Though we didn't talk about it, I understand my wife’s comment. There’s something about a major cleaning out that makes me want to confess to something. The problem, though, is that I don’t really know what that is. The easy answers, the pat answers, the politically-correct answers all probably center on wasting things, on having too much stuff, on a careless use of money, on planning to get right and do better in the future. But I don’t really carry that kind of guilt.
Sure, I wish that more of what we were getting rid of either had more of a value to someone else or that there was some good way of getting what might have some use to the people who need it. Unfortunately, people like me don’t like to drop off cheap crap at the Salvation Army; we want to be seen leaving good, presentable, quality things that will serve someone else well.
And maybe that’s where the confession comes in. At some point, the contents of a house are no longer some incoherent mishmash of college stuff, parental cast-offs, wedding gifts, bargains, and furnishing choices made largely because of a lack of money. At some point, the contents of a house are supposed to be us, are supposed to be the mature, tasteful representations of who we have become through education and hard work.

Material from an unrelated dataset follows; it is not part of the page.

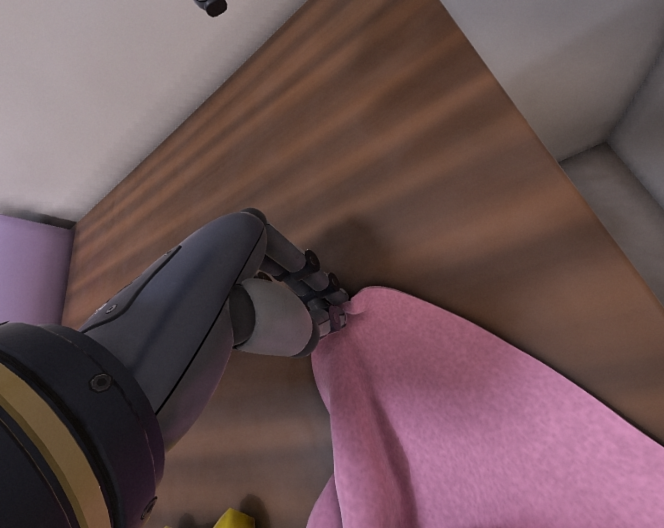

The adult, children-are-grown-up home is supposed to represent a rational progression of life choices that have gotten us to this place of finally being able to have the home we want to have.
But I think we know, especially when we walk down to a basement room filled with things we couldn’t figure out what to do with, that that isn’t the case. There may have been the occasional rational choice, but so much of what we did was by chance, by luck, by misguided instinct, by avoidance of what we couldn’t deal with at the time. We know that lurking in the junk rooms and junk drawers and laundry rooms and attics and closets of what will soon be a much more beautiful home are the reminders of all of the wrong paths we took, from the big decision to the small purchase.
And even though we are taking great pleasure right now in getting rid of so much of what we don’t want anymore, I trust that one day our older selves will have no trouble looking at us as we are now and seeing similar evidence of the same kinds of foolishnesses we have worked all weekend to expurgate.